When it comes to asymptotic complexity raytracing wins (it's O(plog(n)) in pixels and triangles, rasterisation is typically O(p+n)) but this doesn't really matter for the kind of scenes we're interested in, i.e. high resolution, high AA, high shading complexity. Geometriy performance usually doesn't factor in performance and raytracing scales badly for things that artists tend to care about like soft shadows and high AA.

Besides, asymptotic complexity really is misleading since according to asymptotic complexity, path tracing (Monte Carlo ray tracing) is much faster than both Photon mapping and radiosity, which obviously isn't the case for most scenes we're interested in lighting.
 
arjan de lumens said:
Isn't full monte carlo raytracing incredibly slow, like 50+ rays per pixel?

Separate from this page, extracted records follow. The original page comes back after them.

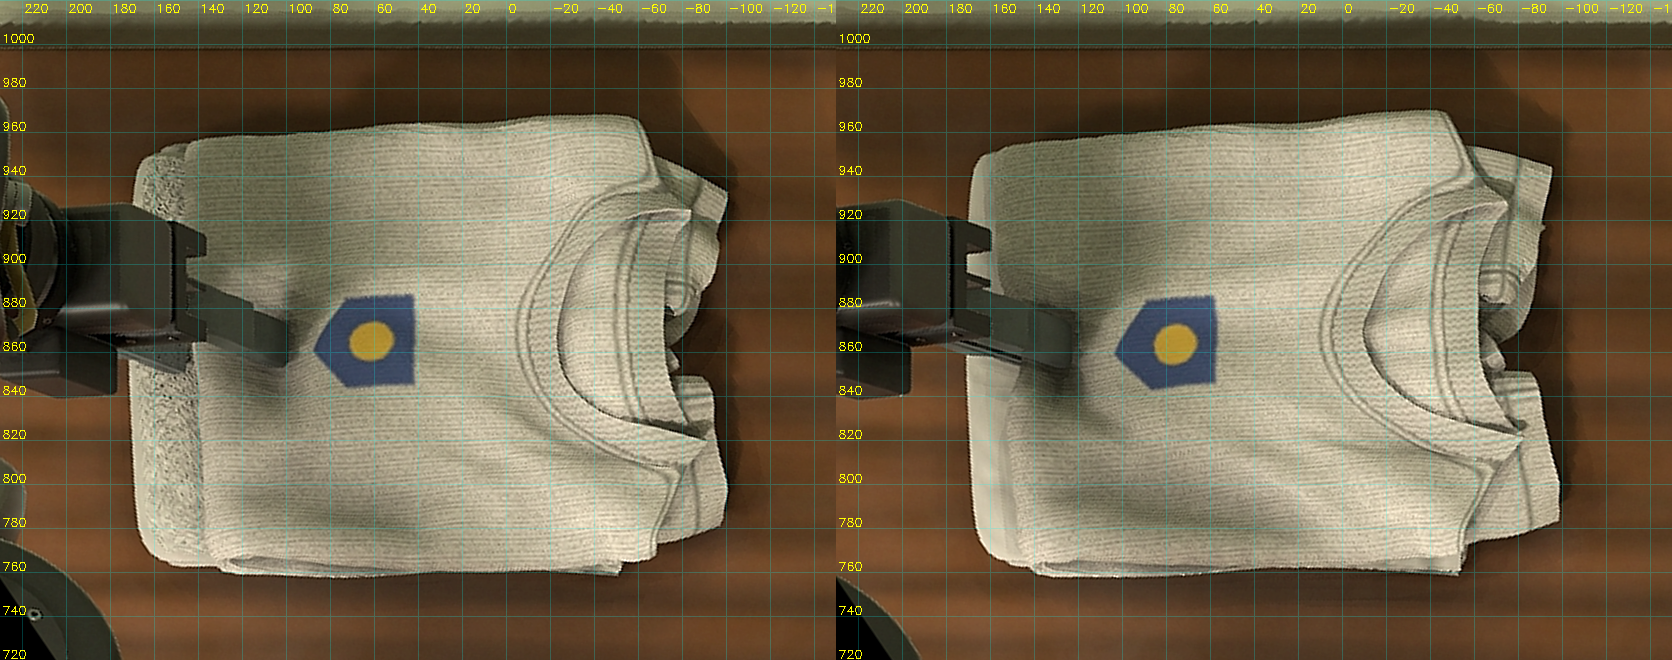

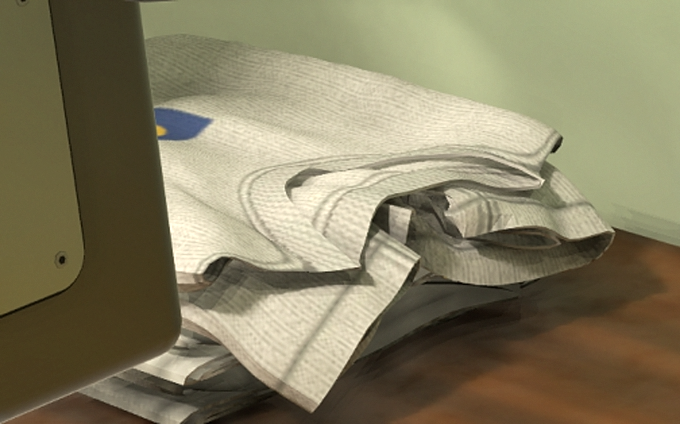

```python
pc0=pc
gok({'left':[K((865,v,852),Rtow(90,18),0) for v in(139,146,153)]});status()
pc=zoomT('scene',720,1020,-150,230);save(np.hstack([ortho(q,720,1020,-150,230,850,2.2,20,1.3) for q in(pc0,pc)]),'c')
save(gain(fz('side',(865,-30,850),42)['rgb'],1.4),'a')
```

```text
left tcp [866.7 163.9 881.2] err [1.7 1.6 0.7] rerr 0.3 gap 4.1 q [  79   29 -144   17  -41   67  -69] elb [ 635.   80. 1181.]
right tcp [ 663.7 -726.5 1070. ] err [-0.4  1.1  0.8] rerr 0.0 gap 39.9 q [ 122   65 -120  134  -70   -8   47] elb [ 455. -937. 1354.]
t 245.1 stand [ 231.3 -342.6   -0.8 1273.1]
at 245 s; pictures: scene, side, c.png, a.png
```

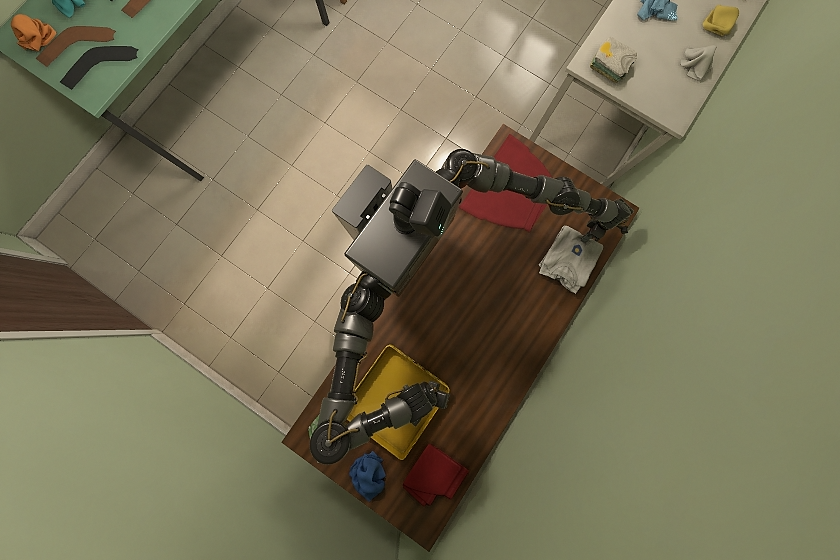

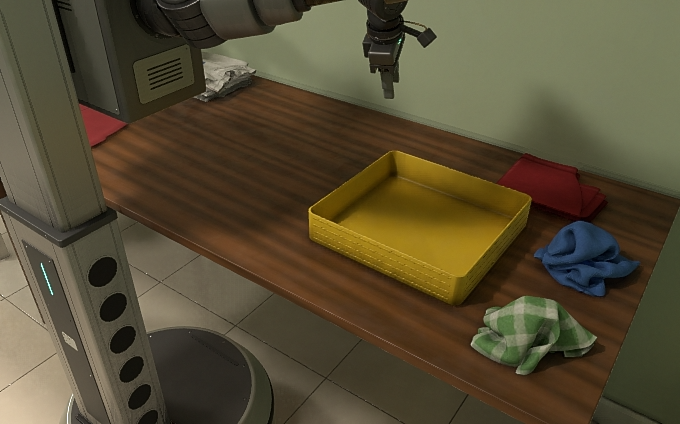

I would bet 50 would give you VERY bad results. Also caustics require raytracing.
 
GameCat said:
When it comes to asymptotic complexity raytracing wins (it's O(plog(n)) in pixels and triangles,
Err....... How did you build the acceleration structure in sub linear time? Magic?
 
bloodbob said:
Also caustics require raytracing.
The caustics on the bottom of a pool or shallow lake? Not hard if you can do vertex texturing or render-to-vertex-array in an otherwise traditional rasterizer: subdivide the water surface into a mesh. Then, for each mesh point, look up a normal vector in a texture map (normal map for the water surface), calculate the direction that the incoming light from your light source will get after refracting through a water surface with the given normal vector. For the resulting direction, divide xy components by z, multiply them by water depth, offset them by mesh location on the water. Now, use the xy coordinates to render a (antialiased) point primitive into a texture map, with additive blend. After having processed the entire mesh, you have rendered a texture map that you can apply to the pool bottom or seabed, containing caustics. No real ray-tracing needed. Granted, it is a bit cheesy, and if you use a too coarse mesh it will suck. Caustics from other objects (like a lit glass sphere) may be harder to shoehorn into the classical Rasterizer model, though.

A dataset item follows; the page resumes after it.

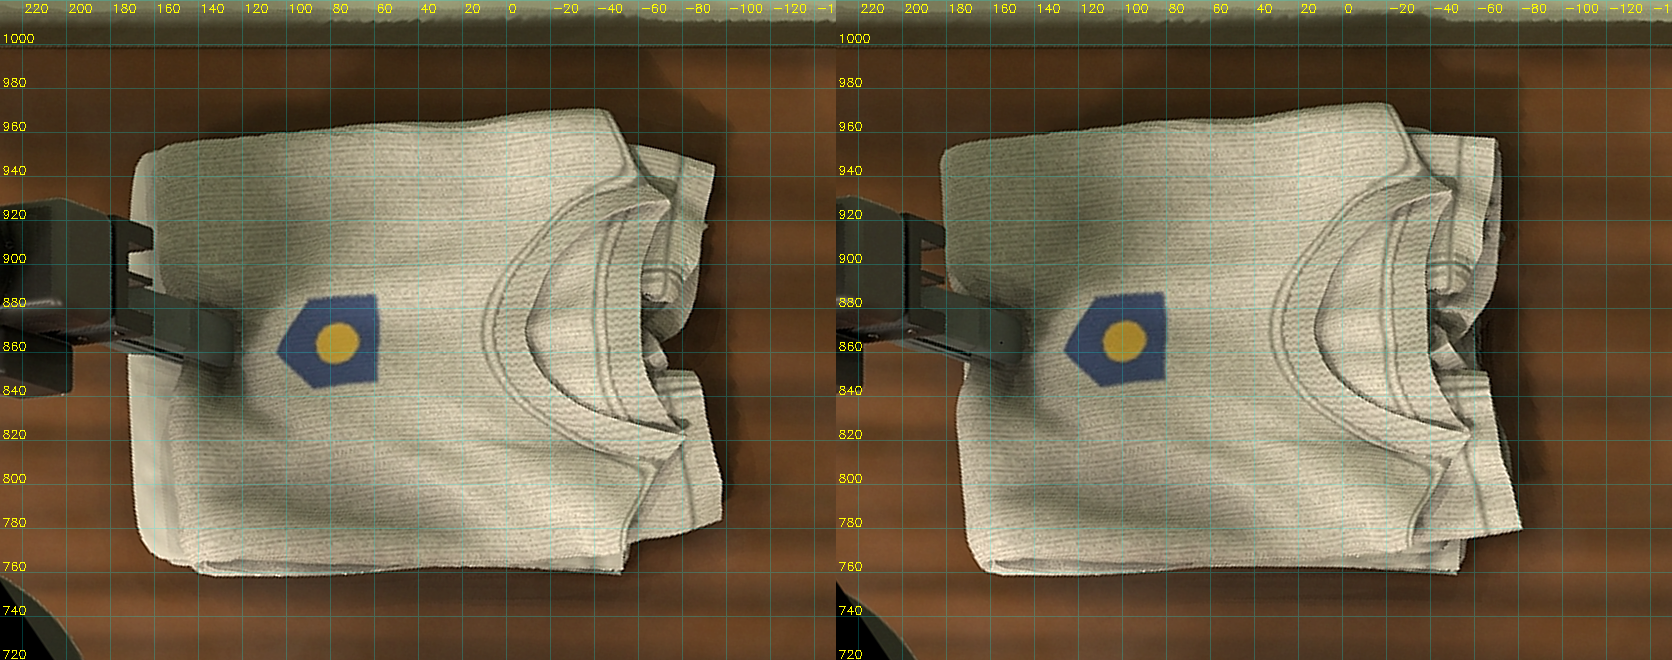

cristoph: That model covers point lights, hard shadows, specular reflections, and at most 1 level of diffuse reflection; as indicated in the discussion here, once you wish to introduce extended light sources, soft shadows and diffuse->diffuse lighting effects, everything immediately gets about an order of magnitude harder, slower and more expensive. That applies pretty much the same whether your main rendering paradigm is Rasterization or Raytracing.